Barbara Edwards, who opened her eponymous gallery at 1069 Bathurst on Oct. 1, says she chose Bathurst for a couple of reasons, the relatively low rent being one of the less important among them.

"It was en route for many of my clients who live in Forest Hill and Rosedale," she says, saying Bathurst is one of the preferred thoroughfares north, even for Rosedalians, who she says take Bathurst north and then cut quickly east across Dupont.

"When I moved in, I just became part of this group of entrepreneurs that really support each other. I wear the designs of the designer's studio (Ewanika), Rapido supports my events and sends me croissants, and the photographer up the street (Tynan Studio) takes pictures for me."

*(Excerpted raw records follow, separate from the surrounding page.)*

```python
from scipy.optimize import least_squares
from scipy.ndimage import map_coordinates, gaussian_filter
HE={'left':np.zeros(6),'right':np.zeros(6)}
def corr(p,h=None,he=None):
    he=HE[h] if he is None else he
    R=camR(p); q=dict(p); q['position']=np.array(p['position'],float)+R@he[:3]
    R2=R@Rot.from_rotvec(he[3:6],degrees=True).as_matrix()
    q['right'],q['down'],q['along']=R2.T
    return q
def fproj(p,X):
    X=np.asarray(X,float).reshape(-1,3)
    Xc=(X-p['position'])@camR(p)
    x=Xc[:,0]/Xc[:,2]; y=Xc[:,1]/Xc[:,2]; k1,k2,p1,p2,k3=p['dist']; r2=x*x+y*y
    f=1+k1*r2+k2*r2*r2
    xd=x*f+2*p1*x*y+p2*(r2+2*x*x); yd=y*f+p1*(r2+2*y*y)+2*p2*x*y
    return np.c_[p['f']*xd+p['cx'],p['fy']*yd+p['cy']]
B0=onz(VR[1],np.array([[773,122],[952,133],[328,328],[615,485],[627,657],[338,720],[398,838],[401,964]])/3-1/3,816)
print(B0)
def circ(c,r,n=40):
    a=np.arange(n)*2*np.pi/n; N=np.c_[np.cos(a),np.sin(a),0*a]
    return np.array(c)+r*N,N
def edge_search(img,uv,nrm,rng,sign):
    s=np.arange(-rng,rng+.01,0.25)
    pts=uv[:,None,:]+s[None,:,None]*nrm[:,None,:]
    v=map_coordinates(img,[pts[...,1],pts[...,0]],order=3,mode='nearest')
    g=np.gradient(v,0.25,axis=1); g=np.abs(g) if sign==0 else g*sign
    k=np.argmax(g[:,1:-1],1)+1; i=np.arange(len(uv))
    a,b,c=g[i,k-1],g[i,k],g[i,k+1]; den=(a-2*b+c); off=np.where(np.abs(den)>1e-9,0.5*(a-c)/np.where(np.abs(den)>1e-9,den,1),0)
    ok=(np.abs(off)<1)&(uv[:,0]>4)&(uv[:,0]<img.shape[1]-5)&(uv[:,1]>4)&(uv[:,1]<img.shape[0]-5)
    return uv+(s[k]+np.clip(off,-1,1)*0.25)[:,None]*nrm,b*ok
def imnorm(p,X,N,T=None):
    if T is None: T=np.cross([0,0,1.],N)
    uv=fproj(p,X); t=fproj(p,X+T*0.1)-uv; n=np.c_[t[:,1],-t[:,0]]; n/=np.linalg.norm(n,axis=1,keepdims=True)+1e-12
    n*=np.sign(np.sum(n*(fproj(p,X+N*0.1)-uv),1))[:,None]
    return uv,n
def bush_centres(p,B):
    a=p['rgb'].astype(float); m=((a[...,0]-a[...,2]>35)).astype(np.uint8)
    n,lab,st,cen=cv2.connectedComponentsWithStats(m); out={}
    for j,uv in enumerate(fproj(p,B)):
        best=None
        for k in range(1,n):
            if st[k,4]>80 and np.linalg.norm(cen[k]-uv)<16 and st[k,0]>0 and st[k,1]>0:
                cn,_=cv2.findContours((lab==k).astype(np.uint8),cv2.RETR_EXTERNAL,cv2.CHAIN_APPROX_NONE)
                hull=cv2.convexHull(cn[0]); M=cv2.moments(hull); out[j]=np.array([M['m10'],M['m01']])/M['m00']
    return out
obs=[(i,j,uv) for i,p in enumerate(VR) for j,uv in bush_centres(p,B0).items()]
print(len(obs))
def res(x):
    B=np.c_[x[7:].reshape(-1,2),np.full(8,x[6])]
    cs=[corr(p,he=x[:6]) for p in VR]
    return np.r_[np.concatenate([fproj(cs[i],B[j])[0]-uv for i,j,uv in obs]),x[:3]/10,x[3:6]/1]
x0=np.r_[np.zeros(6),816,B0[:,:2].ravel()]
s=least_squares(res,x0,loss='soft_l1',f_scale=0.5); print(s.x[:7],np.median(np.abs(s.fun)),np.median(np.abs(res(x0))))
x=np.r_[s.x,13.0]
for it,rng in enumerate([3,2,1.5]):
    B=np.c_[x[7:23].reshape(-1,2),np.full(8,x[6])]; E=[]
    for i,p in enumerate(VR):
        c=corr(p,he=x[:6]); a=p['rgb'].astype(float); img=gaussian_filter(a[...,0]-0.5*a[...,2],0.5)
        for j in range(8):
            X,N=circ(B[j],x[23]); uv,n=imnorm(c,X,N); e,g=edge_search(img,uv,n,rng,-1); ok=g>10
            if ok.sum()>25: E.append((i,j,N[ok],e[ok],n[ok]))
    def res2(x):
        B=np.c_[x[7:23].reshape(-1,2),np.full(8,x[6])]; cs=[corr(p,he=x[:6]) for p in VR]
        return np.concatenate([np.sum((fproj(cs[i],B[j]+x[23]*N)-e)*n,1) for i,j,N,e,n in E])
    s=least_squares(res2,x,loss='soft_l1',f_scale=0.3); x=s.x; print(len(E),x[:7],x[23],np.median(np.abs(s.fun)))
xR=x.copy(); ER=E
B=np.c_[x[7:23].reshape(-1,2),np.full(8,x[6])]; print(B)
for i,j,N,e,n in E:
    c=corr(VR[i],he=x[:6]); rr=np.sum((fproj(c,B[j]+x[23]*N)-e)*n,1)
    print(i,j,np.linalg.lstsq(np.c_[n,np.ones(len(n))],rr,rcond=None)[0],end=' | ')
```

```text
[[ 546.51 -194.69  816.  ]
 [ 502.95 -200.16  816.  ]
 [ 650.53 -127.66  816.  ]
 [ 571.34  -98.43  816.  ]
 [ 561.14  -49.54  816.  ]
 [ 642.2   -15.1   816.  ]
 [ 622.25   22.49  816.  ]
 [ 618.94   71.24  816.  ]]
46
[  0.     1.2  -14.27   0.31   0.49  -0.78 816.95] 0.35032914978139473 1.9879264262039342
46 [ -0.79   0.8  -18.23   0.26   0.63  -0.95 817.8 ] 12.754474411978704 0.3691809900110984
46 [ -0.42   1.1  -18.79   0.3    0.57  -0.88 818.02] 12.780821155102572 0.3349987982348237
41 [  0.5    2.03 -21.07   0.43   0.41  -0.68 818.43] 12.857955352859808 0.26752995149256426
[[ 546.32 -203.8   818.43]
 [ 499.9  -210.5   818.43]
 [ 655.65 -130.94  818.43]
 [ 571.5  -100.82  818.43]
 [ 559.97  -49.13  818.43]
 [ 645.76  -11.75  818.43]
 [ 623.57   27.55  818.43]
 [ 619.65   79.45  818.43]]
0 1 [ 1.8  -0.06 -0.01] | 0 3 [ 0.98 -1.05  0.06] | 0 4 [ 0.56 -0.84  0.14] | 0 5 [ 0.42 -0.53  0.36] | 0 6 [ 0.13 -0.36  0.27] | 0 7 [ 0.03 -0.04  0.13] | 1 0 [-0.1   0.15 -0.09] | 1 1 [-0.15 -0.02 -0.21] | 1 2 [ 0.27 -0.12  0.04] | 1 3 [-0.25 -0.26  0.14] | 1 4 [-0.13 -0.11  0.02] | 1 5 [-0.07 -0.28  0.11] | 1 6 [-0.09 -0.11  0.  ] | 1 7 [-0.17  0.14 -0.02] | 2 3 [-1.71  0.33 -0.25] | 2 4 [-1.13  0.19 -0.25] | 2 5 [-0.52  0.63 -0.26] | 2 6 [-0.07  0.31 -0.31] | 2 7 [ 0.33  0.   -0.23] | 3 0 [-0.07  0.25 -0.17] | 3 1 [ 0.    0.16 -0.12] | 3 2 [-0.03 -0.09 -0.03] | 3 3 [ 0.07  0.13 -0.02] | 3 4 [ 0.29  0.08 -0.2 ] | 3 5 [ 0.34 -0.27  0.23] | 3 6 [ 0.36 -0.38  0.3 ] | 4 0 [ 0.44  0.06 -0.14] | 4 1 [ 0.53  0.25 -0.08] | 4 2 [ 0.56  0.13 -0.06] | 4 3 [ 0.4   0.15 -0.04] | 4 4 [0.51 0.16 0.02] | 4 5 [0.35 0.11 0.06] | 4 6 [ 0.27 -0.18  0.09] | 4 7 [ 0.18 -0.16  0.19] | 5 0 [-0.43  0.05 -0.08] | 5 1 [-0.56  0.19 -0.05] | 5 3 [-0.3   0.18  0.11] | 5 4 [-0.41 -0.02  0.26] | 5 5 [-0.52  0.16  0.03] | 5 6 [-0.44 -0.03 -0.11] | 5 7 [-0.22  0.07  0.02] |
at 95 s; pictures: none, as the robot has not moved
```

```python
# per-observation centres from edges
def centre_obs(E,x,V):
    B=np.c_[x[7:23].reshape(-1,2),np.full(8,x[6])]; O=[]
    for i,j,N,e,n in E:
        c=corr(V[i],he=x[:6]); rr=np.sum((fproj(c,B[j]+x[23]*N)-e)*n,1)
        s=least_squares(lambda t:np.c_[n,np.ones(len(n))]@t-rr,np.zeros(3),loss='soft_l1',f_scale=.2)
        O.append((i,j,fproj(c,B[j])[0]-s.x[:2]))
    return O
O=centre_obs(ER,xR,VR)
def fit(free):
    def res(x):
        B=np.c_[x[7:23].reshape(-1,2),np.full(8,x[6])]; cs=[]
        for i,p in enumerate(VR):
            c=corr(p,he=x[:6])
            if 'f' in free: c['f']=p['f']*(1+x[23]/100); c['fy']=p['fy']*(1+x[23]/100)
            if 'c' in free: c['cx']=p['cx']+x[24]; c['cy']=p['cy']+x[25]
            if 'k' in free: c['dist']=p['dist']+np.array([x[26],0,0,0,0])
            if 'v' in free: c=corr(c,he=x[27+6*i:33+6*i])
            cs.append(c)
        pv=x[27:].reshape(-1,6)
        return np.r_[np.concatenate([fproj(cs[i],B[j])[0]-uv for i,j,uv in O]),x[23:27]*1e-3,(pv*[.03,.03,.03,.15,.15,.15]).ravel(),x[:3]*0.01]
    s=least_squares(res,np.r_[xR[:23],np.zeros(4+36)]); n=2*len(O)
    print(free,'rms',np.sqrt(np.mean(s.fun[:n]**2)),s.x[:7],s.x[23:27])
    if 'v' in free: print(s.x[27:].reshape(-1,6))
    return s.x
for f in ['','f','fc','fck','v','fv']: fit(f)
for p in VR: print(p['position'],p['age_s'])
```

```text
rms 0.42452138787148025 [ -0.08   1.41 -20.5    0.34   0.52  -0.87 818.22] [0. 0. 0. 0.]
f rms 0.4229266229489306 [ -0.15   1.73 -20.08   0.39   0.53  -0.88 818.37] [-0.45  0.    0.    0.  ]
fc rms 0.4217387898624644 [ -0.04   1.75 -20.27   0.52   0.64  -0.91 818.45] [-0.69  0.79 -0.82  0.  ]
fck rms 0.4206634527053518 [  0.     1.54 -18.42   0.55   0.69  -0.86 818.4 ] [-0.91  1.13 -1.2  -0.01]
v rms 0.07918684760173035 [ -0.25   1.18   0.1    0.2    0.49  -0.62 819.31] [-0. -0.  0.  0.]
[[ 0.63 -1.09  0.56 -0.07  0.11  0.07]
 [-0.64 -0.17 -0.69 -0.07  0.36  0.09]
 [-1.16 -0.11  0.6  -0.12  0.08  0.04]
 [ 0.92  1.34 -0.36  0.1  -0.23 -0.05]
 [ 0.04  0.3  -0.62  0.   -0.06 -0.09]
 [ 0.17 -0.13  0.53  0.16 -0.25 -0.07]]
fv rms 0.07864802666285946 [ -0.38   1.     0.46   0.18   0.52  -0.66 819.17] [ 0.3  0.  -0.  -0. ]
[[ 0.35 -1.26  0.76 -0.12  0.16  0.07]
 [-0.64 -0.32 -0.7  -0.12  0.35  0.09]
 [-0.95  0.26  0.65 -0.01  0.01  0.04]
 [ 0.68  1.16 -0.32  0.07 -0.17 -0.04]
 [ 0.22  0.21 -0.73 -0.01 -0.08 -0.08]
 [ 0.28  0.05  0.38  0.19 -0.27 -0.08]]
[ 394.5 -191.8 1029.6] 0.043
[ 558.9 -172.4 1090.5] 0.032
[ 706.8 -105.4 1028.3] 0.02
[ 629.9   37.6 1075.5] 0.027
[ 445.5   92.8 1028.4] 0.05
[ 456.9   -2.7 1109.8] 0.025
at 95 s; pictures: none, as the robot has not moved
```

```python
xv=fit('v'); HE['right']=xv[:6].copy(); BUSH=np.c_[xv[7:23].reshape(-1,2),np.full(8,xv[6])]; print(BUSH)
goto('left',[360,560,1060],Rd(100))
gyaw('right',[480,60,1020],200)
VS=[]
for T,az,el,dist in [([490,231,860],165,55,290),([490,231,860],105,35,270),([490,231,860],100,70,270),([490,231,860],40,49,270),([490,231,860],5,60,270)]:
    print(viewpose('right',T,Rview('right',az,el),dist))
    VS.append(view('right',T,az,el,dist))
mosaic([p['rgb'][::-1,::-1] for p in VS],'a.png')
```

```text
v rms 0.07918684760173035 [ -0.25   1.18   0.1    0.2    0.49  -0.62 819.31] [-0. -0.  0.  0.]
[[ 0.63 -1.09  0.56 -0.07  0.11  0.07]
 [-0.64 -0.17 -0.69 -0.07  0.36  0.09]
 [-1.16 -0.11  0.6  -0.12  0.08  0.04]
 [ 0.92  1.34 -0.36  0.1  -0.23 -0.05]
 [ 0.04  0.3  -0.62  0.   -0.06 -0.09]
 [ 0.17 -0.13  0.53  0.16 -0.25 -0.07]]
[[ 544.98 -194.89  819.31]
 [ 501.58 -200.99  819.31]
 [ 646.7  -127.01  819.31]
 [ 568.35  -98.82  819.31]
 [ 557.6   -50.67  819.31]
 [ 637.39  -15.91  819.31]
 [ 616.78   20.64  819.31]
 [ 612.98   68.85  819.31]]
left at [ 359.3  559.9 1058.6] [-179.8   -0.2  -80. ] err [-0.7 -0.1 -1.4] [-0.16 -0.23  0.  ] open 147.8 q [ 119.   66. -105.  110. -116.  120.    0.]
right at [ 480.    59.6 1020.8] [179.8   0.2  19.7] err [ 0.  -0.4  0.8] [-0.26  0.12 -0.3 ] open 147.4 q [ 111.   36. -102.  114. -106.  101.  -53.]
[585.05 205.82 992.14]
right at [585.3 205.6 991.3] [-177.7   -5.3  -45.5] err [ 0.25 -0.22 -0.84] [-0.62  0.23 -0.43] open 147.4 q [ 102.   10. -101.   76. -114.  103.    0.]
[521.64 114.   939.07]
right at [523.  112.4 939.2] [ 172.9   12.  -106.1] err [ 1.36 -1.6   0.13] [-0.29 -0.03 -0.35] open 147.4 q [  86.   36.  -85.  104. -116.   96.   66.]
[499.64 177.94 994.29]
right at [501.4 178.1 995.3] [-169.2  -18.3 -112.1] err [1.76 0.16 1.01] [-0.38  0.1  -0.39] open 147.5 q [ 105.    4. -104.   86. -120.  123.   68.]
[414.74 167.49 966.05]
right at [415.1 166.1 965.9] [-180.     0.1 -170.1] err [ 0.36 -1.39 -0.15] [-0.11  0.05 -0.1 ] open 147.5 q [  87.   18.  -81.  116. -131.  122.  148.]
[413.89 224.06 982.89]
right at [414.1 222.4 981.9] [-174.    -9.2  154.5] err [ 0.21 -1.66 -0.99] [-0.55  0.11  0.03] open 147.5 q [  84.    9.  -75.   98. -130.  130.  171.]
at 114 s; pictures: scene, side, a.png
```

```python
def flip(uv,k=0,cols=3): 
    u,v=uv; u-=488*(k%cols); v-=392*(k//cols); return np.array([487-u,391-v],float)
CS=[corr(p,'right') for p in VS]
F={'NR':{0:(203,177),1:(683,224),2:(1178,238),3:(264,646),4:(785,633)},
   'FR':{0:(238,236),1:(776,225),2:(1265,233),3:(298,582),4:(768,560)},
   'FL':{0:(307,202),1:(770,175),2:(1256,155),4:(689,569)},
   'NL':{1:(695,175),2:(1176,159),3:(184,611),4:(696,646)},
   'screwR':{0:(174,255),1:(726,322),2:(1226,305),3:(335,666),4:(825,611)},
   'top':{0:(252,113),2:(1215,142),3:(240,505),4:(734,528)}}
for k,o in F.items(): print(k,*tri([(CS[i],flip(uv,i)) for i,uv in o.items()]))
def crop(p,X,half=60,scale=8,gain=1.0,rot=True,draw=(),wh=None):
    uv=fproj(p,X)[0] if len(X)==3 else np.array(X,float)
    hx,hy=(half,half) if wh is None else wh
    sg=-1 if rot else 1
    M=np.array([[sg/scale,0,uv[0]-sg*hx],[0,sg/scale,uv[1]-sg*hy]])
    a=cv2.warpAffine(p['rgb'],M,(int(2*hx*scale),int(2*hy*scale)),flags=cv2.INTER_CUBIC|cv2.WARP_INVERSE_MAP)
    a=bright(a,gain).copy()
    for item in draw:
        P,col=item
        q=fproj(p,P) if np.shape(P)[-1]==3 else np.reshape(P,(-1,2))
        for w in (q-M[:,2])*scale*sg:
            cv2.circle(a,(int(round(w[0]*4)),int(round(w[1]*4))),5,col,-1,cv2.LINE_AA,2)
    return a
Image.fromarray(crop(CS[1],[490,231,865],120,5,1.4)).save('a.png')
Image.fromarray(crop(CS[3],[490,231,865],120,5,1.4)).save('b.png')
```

Edwards feels certain the strip is on the verge of gentrification. It's something she's looking forward to.

But Susan Oppenheim, owner of Java Mama, isn't so sure. As a result of several large landlords, and some zoning restrictions that she says makes it easy to turn commercial space into residential space, but not the reverse, she figures the strip, which she moved into after buying the building 8 years ago, will likely stay the eclectic, jumbled-up strip it's been for years.

"Who owns the property, that's the defining feature," Oppenheim says. "If someone owns something, by not developing or repairing it, that would cause the strip to look the way Bathurst looks." There are water problems in the bottom of some of the buildings on the strip, she says, speculating that it may have something to do with the buried Taddle Creek that used to flow in the area but was built over.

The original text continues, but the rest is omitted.